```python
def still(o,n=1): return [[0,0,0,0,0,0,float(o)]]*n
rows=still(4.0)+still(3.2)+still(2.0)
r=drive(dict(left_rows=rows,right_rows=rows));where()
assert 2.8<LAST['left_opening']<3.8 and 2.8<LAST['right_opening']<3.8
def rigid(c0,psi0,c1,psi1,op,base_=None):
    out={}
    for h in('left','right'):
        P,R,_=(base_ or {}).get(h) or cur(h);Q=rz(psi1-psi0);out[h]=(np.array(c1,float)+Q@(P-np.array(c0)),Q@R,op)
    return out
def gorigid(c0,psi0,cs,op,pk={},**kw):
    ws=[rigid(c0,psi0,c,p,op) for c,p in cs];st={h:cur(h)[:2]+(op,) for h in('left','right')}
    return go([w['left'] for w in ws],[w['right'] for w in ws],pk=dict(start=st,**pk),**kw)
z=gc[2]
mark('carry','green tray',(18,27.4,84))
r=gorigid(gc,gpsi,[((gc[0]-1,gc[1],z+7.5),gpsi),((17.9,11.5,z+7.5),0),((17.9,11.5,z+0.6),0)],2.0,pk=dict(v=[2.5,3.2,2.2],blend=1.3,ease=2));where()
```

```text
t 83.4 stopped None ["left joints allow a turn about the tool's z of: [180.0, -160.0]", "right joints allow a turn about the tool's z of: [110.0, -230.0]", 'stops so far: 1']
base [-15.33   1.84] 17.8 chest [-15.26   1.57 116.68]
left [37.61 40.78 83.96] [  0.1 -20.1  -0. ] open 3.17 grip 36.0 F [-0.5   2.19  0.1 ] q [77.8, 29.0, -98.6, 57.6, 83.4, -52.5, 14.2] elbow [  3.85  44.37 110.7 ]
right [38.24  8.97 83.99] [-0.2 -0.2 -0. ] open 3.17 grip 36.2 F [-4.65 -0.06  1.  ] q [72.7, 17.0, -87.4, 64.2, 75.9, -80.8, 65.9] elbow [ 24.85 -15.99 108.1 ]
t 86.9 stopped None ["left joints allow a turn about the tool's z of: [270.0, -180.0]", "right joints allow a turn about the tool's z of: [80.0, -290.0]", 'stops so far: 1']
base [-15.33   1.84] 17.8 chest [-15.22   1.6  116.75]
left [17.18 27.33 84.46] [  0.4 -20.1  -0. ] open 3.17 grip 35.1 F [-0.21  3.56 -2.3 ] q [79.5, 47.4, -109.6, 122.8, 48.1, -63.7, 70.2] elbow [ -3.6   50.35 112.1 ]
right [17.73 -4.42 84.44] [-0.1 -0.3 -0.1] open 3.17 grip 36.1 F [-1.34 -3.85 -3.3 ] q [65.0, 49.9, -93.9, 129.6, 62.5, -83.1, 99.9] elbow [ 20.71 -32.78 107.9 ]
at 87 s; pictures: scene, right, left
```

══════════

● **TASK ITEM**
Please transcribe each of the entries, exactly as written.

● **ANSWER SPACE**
```python
def still(o,n=1): return [[0,0,0,0,0,0,float(o)]]*n
rows=still(4.0)+still(3.2)+still(2.0)
r=drive(dict(left_rows=rows,right_rows=rows));where()
assert 2.8<LAST['left_opening']<3.8 and 2.8<LAST['right_opening']<3.8
def rigid(c0,psi0,c1,psi1,op,base_=None):
    out={}
    for h in('left','right'):
        P,R,_=(base_ or {}).get(h) or cur(h);Q=rz(psi1-psi0);out[h]=(np.array(c1,float)+Q@(P-np.array(c0)),Q@R,op)
    return out
def gorigid(c0,psi0,cs,op,pk={},**kw):
    ws=[rigid(c0,psi0,c,p,op) for c,p in cs];st={h:cur(h)[:2]+(op,) for h in('left','right')}
    return go([w['left'] for w in ws],[w['right'] for w in ws],pk=dict(start=st,**pk),**kw)
z=gc[2]
mark('carry','green tray',(18,27.4,84))
r=gorigid(gc,gpsi,[((gc[0]-1,gc[1],z+7.5),gpsi),((17.9,11.5,z+7.5),0),((17.9,11.5,z+0.6),0)],2.0,pk=dict(v=[2.5,3.2,2.2],blend=1.3,ease=2));where()
```

```text
t 83.4 stopped None ["left joints allow a turn about the tool's z of: [180.0, -160.0]", "right joints allow a turn about the tool's z of: [110.0, -230.0]", 'stops so far: 1']
base [-15.33   1.84] 17.8 chest [-15.26   1.57 116.68]
left [37.61 40.78 83.96] [  0.1 -20.1  -0. ] open 3.17 grip 36.0 F [-0.5   2.19  0.1 ] q [77.8, 29.0, -98.6, 57.6, 83.4, -52.5, 14.2] elbow [  3.85  44.37 110.7 ]
right [38.24  8.97 83.99] [-0.2 -0.2 -0. ] open 3.17 grip 36.2 F [-4.65 -0.06  1.  ] q [72.7, 17.0, -87.4, 64.2, 75.9, -80.8, 65.9] elbow [ 24.85 -15.99 108.1 ]
t 86.9 stopped None ["left joints allow a turn about the tool's z of: [270.0, -180.0]", "right joints allow a turn about the tool's z of: [80.0, -290.0]", 'stops so far: 1']
base [-15.33   1.84] 17.8 chest [-15.22   1.6  116.75]
left [17.18 27.33 84.46] [  0.4 -20.1  -0. ] open 3.17 grip 35.1 F [-0.21  3.56 -2.3 ] q [79.5, 47.4, -109.6, 122.8, 48.1, -63.7, 70.2] elbow [ -3.6   50.35 112.1 ]
right [17.73 -4.42 84.44] [-0.1 -0.3 -0.1] open 3.17 grip 36.1 F [-1.34 -3.85 -3.3 ] q [65.0, 49.9, -93.9, 129.6, 62.5, -83.1, 99.9] elbow [ 20.71 -32.78 107.9 ]
at 87 s; pictures: scene, right, left
```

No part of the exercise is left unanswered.